The enhanced disposal balancing charge doesn’t apply to Special Rate pool deductions.

In our view, the disposal rules at section 4 of the legislation are drawn up in such a complicated way for two main reasons, the first being that it will effectively function almost as basic anti-avoidance legislation, and the second to do with the wider context. It needs to be borne in mind that 01/04/23 is not only the date that the super deduction rules end but also the date the Corporation Tax rate rises from 19% to 25%. We feel the second point is to do with smoothing out tax asymmetry and discouraging early disposal of assets on which a super deduction has been claimed.

Looking at the legislation starting at section 4, in chronological order, the following would apply for cases where a super deduction has been claimed:-

 

  1. The balancing charge crystalises in the chargeable period in which disposal takes place in all cases (FB21/s4(2))
  2. Where disposals take place in a chargeable period that ends prior to the 01/04/23 incentive end date the balancing charge is enhanced to 130% by applying the ‘relevant factor’ of 1.3 to the disposal proceeds (FB21/s4(7)).
  3. If the disposal occurs in a chargeable period that straddles the 01/04/23 the balancing charge is time apportioned by reference to the number of days that fall before and after 01/04/23 to produce a ‘hybrid’ balancing charge enhancement rate. Where this applies the balancing charge enhancement will always be >1 but < 1.3.(FB21/s/s4 (3), (6) and (8)). However, the effect of what would be a ‘hybrid’ CT tax rate on this balancing charge also needs to be factored in (see examples).
  4. If the disposal chargeable period falls wholly after 01/04/23 the balancing charge will be the figure arrived at by reference to s61, won’t be enhanced but will be taxed at the new, higher rate of Corporation Tax (CT).

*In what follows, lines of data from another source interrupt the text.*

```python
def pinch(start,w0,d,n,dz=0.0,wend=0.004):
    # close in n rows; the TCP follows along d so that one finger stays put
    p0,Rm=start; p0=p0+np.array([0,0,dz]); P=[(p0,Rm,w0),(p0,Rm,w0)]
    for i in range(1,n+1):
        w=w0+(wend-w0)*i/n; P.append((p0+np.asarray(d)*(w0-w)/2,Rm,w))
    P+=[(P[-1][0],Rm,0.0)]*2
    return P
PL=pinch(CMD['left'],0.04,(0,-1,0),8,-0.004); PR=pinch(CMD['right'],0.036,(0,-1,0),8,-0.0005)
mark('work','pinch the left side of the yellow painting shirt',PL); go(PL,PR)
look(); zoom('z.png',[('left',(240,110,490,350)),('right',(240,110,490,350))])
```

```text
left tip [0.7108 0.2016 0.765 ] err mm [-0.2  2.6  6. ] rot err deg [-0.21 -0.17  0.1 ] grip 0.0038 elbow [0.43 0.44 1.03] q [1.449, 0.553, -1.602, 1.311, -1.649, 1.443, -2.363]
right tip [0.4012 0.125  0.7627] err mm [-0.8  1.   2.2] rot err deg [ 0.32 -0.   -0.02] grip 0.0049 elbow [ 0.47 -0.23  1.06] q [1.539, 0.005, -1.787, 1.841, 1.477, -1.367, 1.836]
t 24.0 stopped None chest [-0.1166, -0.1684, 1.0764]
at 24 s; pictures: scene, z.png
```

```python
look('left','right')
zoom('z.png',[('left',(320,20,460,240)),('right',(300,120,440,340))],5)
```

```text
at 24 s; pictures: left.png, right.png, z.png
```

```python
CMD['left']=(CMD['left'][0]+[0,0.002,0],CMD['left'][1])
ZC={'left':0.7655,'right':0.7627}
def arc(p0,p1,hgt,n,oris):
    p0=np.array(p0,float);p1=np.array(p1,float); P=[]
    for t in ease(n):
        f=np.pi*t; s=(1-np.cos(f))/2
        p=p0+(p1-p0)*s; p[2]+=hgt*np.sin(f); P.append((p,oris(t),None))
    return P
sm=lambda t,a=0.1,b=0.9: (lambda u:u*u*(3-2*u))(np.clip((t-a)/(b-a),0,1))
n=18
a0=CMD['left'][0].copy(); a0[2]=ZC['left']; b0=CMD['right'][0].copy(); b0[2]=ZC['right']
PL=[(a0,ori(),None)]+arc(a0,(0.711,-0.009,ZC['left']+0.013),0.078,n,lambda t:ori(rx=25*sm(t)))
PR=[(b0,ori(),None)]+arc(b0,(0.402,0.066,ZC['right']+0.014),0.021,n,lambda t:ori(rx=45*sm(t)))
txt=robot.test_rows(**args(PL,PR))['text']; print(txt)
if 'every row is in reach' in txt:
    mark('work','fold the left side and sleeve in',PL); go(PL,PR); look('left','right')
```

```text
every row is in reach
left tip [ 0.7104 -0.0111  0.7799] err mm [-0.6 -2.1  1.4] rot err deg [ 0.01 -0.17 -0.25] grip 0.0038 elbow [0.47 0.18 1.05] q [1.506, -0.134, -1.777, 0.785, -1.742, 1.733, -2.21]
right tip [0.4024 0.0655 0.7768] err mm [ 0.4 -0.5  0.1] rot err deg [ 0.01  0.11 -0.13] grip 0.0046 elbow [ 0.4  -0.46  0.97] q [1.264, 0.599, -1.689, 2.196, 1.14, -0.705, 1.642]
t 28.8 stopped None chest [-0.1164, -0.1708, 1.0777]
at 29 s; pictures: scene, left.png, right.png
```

Examples to show workings:

For each example, we have assumed a 12-month account/chargeable period ending on 31 March (unless shown otherwise), used an asset purchased for £100K in the APE 31/03/22 attracting a super deduction of £130,000 and sold at market value for £50,000 (s61 table, item 1). We have also assumed that the ‘relevant expenditure’ referenced in FB21/s4(5) is the same as the super deduction expenditure, which we feel will be the position for most cases.

Example 1

Disposal in APE 31/03/23
As AP ends prior to 01/04/23, section 4(7) of FB21 applies.
Disposal proceeds of £50,000 are enhanced by the s4(7) ‘relevant factor’ of 1.3 to give a balancing charge of £65,000 that is taken to taxable profits.
For this period the CT rate is 19% so the tax charge is £12,350.

Example 2

(note for this we have had to play around with the APE to create a ‘hybrid’ AP, just go with it…)
Disposal in APE 30/09/23, so hybrid AP falling 183 days prior to 01/04/23, 182 days after.
FB21/s4(8) therefore applies, computation set out in legislation produces the following:-
183/365= 0.5 x 0.3= 0.15 + 1+ 1.15 (relevant factor)
Balancing Charge 50,000 x 1.15 = 57,500 taken to taxable profits.
For CT in this period, 6 months chargeable at 19%, 6 months at 25% gives a ‘hybrid’ tax rate of 22%.
Tax charge ​£12,650

Example 3

Disposal in APE 31/03/24, so whole AP falls after super deduction period.
Whilst FB21/s4(8) technically applies, there is no actual adjustment required as the whole AP is post 01/04/23.
Disposal proceeds 50,000 not enhanced, so balancing charge £50,000
For CT the tax rate is now 25% so the tax charge is now ​£12,500

Conclusion

If these complex disposal rules weren’t there the 1.3 balancing charge enhancement would apply to all subsequent disposals, irrespective of the chargeable period.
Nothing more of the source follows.